Die Angaben im Stahlschlüssel oder in den Firmenbeschreibungen sind erprobt und gut.
Für Messerklingen würde ich dabei eher vom unteren Rand der angegebenen Temperaturen härten- und immer in Öl.
Wer will, mag das Öl anwärmen. Erforderlich ist das nicht. Bis zu einem gewissen Grad schreckt angewärmtes Öl schroffer ab als kaltes-für eine normale Messerklinge ist die Abschreckwirkung aber allemal ausreichend.
Bei übereutektoidischen Stählen bleiben bei korrekter Härtung ungelöste Karbide übrig. Der Stahl besteht daher nach der Härtung aus der "verspannten Matrix"=Martensit und den eingestreuten weiteren Karbiden, die noch härter sind, die Verschleißfestigkeit also noch steigern.

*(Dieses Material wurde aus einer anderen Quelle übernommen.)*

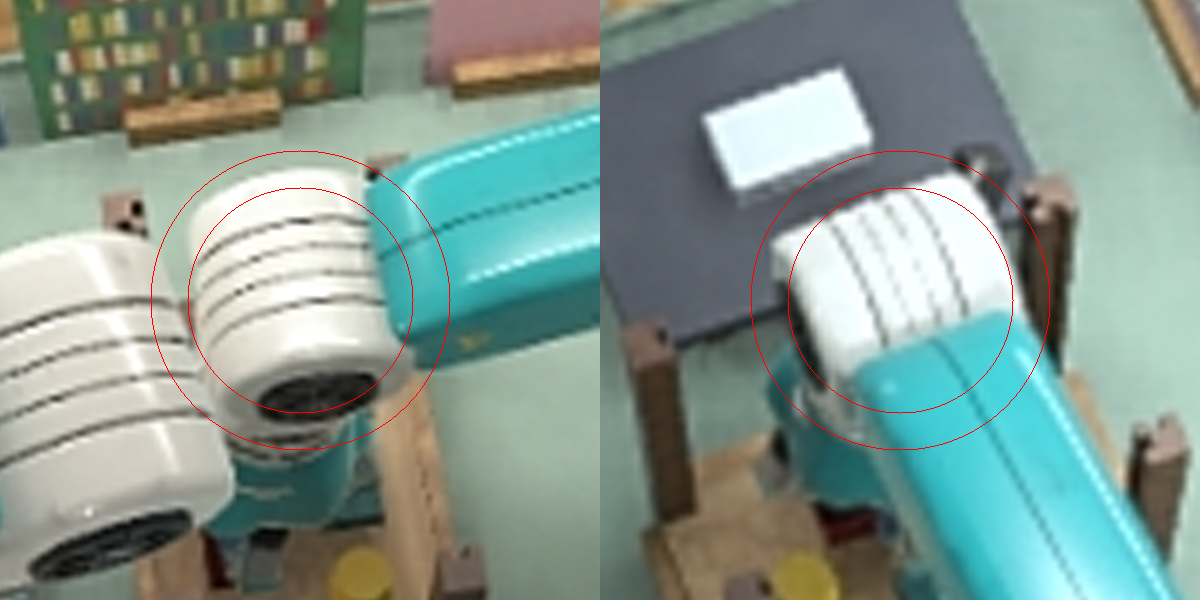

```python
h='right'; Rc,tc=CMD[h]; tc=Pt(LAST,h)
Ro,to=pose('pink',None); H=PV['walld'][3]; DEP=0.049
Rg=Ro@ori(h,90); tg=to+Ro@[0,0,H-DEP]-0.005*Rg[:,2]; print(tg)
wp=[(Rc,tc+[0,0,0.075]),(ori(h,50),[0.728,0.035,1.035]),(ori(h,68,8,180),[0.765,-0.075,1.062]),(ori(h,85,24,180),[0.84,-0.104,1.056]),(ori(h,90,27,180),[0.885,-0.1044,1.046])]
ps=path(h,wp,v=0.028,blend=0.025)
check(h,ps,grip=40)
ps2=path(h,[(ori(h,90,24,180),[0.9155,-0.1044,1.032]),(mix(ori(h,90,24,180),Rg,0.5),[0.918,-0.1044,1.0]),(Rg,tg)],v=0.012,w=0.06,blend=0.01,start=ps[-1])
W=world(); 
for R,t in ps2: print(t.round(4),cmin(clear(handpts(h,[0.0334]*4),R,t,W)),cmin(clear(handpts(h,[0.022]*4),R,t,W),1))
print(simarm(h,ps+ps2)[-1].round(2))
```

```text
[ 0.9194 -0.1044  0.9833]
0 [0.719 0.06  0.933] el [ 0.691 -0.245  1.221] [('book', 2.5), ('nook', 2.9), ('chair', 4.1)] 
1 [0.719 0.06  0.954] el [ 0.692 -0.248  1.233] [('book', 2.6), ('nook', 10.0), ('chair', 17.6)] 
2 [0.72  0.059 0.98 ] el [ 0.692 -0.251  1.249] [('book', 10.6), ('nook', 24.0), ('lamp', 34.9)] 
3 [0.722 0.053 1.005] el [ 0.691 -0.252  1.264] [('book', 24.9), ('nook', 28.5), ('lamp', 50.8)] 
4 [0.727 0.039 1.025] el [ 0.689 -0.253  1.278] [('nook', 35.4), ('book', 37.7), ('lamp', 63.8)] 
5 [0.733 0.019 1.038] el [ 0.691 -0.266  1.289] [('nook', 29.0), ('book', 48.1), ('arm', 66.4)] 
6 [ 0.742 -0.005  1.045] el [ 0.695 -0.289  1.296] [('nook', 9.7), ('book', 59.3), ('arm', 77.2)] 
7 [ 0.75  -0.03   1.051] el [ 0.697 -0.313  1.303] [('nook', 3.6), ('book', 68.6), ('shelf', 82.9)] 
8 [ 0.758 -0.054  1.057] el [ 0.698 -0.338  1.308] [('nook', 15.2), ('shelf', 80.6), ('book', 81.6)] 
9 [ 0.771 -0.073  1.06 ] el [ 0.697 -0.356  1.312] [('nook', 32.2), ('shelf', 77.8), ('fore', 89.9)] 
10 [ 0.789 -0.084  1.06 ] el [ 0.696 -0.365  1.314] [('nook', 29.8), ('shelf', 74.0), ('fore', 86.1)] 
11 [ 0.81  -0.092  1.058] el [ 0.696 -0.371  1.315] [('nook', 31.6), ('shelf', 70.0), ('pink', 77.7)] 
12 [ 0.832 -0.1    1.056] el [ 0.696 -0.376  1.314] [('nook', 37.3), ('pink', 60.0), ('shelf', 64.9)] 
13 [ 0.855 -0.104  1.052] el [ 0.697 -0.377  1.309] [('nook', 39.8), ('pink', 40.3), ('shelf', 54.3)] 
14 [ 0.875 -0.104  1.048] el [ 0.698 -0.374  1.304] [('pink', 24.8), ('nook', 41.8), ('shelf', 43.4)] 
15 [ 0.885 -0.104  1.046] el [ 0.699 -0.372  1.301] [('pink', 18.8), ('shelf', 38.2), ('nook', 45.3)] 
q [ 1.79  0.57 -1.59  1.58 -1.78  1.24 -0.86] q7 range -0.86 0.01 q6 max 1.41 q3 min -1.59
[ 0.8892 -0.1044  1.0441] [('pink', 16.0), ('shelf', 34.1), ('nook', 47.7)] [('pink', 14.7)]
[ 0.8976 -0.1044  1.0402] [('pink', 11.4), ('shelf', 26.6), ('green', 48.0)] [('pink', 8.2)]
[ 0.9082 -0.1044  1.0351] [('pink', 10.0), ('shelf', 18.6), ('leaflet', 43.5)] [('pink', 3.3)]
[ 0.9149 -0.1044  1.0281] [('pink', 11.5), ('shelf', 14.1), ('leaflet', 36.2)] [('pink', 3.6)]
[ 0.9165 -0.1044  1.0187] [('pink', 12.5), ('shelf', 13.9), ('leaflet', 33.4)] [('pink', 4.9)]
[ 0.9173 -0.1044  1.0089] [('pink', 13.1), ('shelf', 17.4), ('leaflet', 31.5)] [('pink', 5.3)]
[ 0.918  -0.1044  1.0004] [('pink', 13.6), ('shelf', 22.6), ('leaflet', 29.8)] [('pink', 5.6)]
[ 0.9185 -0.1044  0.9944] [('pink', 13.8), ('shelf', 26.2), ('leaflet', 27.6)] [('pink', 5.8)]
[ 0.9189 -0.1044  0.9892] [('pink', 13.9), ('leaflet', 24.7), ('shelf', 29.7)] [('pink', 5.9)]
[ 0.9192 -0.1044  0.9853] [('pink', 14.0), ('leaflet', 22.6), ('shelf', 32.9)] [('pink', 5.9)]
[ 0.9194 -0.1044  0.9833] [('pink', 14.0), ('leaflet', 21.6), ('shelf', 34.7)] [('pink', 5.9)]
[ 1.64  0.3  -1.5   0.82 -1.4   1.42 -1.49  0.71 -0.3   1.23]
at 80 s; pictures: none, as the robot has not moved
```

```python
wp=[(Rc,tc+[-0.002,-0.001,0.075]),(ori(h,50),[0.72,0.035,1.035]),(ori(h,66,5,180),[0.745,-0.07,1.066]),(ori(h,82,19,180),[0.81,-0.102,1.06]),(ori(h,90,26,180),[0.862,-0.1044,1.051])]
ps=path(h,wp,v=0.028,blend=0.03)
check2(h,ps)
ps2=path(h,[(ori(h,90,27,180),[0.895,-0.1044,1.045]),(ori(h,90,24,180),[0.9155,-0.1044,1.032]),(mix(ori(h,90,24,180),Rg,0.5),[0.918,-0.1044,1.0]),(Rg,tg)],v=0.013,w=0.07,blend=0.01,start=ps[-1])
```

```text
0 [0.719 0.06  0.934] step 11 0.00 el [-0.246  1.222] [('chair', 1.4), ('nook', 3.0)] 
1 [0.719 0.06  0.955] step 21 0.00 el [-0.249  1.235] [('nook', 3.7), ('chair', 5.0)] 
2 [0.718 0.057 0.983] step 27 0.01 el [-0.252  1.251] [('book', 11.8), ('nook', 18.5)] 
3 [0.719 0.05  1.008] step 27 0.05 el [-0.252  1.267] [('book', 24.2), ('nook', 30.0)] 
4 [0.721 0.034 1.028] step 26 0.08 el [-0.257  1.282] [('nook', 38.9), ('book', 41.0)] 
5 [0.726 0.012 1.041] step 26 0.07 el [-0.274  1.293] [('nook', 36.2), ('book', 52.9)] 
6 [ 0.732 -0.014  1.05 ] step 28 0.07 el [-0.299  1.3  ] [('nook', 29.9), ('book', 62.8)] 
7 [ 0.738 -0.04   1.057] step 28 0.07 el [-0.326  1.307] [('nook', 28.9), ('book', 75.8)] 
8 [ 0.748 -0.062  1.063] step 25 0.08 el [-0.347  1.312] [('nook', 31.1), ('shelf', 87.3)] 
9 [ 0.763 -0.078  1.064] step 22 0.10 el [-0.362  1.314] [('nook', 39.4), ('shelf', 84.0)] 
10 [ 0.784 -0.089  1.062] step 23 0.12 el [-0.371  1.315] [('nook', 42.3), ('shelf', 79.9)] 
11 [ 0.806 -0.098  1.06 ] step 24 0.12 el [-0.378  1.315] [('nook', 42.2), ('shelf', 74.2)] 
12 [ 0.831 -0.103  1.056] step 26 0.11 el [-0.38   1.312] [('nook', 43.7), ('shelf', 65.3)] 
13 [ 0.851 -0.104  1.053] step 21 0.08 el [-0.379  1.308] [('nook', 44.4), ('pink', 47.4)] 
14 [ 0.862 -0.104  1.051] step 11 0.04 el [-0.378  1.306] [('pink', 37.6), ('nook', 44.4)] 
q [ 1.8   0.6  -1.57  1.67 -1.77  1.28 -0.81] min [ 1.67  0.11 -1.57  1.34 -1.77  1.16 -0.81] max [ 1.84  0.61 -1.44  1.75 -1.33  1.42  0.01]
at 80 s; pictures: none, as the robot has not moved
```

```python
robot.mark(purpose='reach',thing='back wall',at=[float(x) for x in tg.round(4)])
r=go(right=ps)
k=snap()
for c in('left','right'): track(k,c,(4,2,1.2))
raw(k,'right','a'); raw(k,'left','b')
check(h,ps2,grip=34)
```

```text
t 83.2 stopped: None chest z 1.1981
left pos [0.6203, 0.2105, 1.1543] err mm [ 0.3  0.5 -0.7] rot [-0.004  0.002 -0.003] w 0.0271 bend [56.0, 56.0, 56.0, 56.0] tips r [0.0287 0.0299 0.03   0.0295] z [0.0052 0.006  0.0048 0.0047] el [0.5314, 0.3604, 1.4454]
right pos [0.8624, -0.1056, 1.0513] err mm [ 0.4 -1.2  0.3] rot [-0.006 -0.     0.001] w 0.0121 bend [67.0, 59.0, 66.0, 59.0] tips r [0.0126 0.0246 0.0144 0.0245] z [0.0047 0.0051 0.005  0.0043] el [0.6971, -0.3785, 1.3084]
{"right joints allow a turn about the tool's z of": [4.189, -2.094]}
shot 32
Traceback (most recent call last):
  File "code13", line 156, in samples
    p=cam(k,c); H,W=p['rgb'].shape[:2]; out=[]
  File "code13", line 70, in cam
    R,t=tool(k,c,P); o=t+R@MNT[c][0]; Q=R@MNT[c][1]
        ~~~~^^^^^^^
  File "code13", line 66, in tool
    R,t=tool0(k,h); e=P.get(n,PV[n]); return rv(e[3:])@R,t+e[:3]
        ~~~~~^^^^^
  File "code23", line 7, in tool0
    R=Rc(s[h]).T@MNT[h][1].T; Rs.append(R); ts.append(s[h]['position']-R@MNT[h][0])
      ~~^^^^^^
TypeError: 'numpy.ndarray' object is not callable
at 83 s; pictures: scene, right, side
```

Das ist der Grund, warum bei gleicher Härte Stahl a verschleißfester sein kann als Stahl b, und zwar nicht nur ein bißchen, sondern durchaus um´s Vielfache.
Gerade der alte Riffelstahl 1.2562 hat sich bei Verschleißbeanspruchungen ohne Wärmeeinwirkung, wo also Warmfestigkeit nicht gefragt war, den Chromschnittstählen und den Schnellarbeitsstählen als gleichwertig oder überlegen gezeigt
Zu den ergänzenden Fragen:
Unterbrochene Härtung und Warmbadhärtung dienen dem Zweck, die Abschreckspannungen von den unvermeidlichen Umwandlungsspannungen zu trennen. Das ist grundsätzlich gut, bei so einfachen Geometrien wie Messern wird man den Unterschied kaum bemerken. Das wurde auch schon recht ausführlich erörtert.